Some forty-seven state companies were scheduled for liquidation or ‘reorganisation’ on commercial lines, including Air Zaire, the Compagnie Maritime Zairos and Petrozaire. And the red carpet was rolled out for foreign investors, with the free repatriation of profits permitted for the first time in a decade. With unemployment and the price of basic goods rising sharply and the black market legalised, Ronald Reagan publicly expressed his “admiration” for Zaire’s efforts.

However, generating foreign investment, either for new projectsor to purchase the established companies, was still something of a problem. In May 1982, when Zaire’s kleptocrat Mobutu Sese Seko’s appalling human-rights record finally convinced the US Congress to cut off economic ties, Zaire restored diplomatic relations with Israel, which promised to fill the gap and to help Zaire in its relations with the US. Realising that restoring ties with Israel had cost him $350 million in Arab aid, Mobutu promptly signed technical operation agreements with Israel and a deal giving special legal protection to Israeli investments. In return, the Israel lobby to the US pushed Congress to step up American investment in Zaire.

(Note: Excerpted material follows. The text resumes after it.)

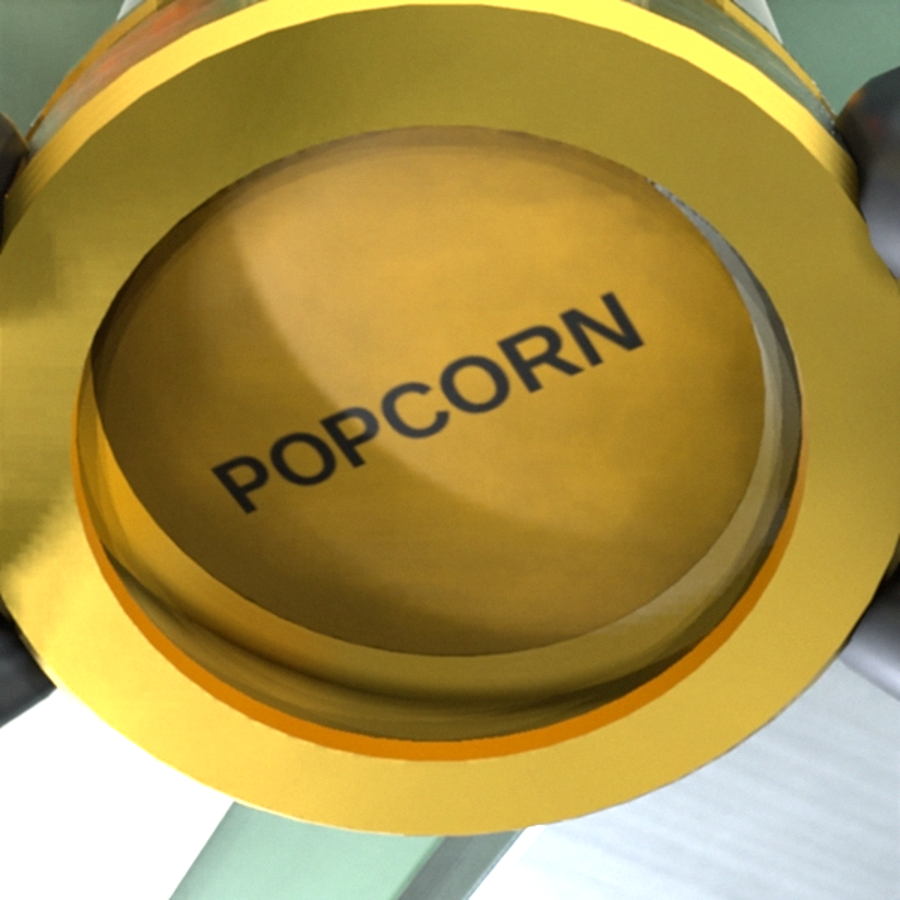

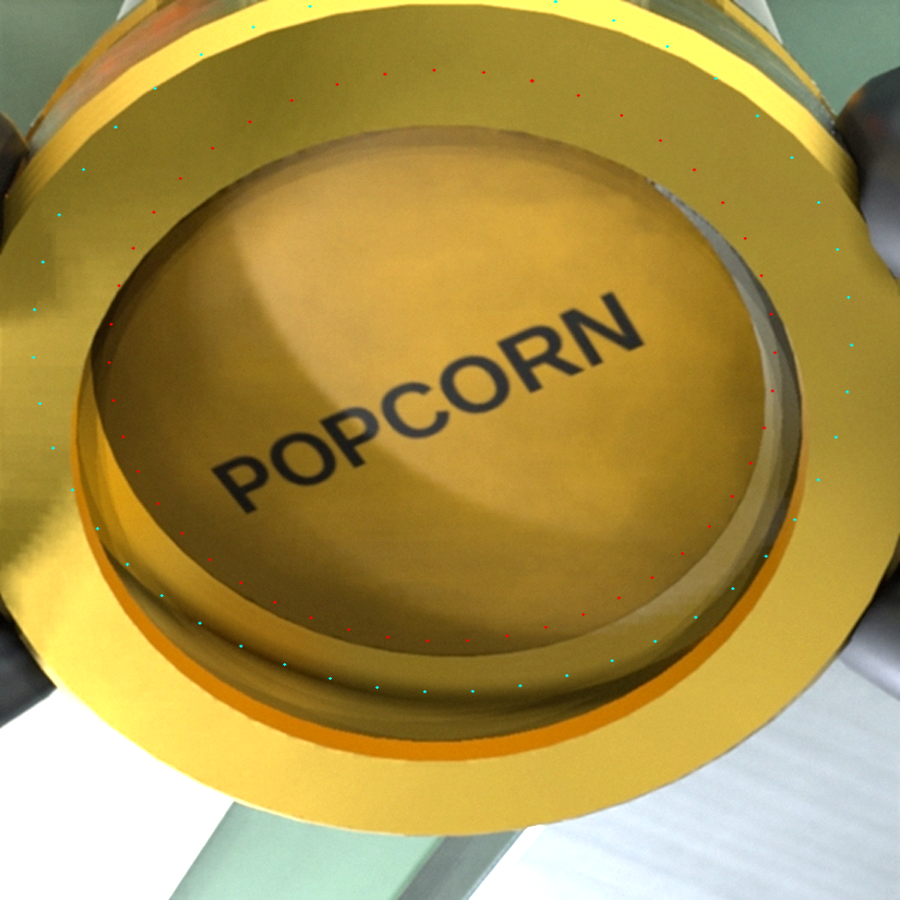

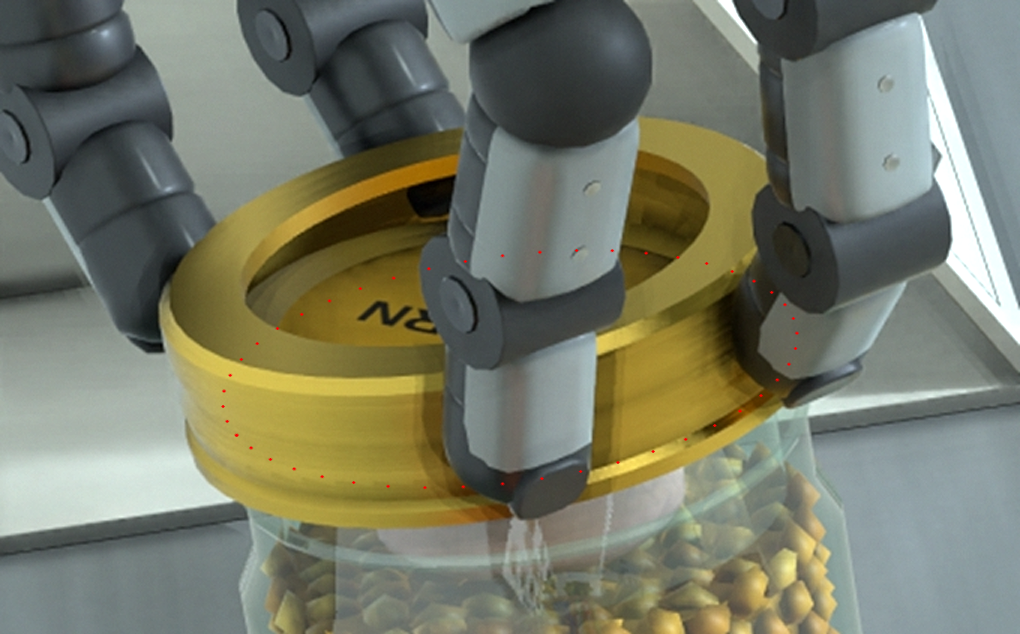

What he was doing to the economy, Mobutu was also doing to public security and law enforcement – turning them into his own fiefdom. From Israel, Zaire also received more of that weaponry from PLO stockpiles that apparently rivalled those of the Bolshevik Red Army. In essence, Israeli advisors and Western military equipment created an elite unit to protect Mobutu – from his own army.

What Congolese citizens were witnessing was a consolidation of power in the hands of one man – the creation of a police state and the birth of a dictatorship. Israel had authorised a multi-million dollar plan to reorganise, retrain and re-equip the Congolese security forces from top to bottom, under the control of Mobutu, to suppress any form of protest against his continued rule. It was an extraordinary gift. The instrument was the loan back securitisation scheme.